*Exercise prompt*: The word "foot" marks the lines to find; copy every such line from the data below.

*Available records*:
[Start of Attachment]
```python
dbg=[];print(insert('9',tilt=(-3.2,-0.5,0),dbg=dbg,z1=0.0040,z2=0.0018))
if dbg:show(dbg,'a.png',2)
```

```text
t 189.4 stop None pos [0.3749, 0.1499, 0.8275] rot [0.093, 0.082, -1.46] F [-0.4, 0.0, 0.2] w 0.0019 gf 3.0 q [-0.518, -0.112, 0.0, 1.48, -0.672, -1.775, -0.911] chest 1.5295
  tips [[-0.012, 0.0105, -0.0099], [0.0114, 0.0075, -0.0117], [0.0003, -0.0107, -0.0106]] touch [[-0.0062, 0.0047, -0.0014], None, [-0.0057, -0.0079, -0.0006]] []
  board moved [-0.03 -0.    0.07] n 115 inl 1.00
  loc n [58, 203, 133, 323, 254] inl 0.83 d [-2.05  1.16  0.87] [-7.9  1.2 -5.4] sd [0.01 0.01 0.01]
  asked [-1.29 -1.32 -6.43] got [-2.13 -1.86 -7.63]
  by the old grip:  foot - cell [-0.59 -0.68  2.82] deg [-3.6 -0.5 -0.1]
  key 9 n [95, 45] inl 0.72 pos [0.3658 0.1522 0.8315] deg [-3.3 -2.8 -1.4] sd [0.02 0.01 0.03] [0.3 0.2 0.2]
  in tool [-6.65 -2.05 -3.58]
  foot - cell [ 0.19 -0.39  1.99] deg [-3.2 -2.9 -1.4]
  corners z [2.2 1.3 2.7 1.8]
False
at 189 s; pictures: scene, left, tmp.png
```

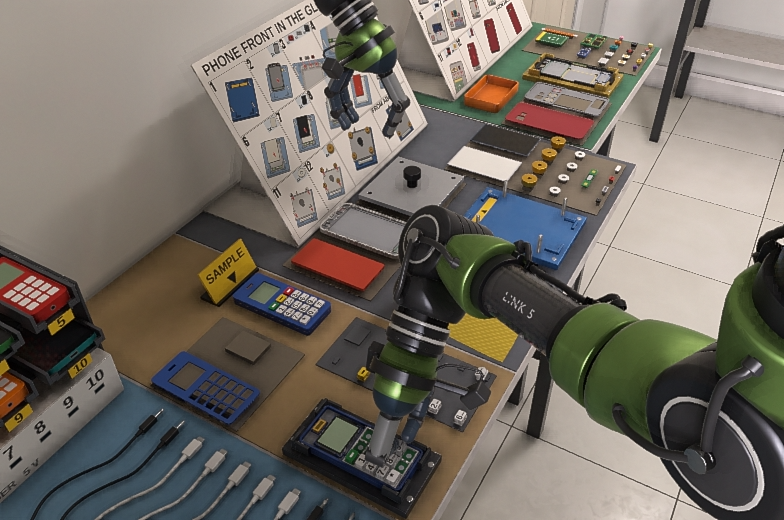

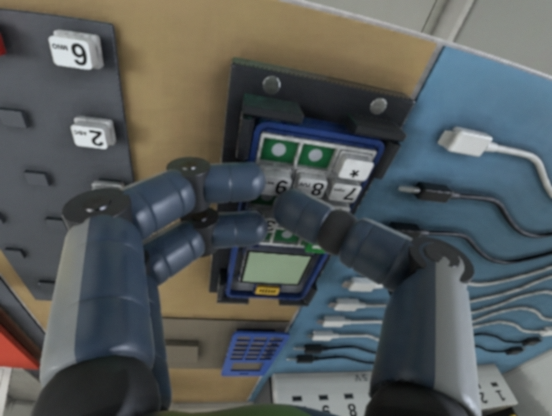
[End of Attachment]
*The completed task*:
  by the old grip:  foot - cell [-0.59 -0.68  2.82] deg [-3.6 -0.5 -0.1]
  foot - cell [ 0.19 -0.39  1.99] deg [-3.2 -2.9 -1.4]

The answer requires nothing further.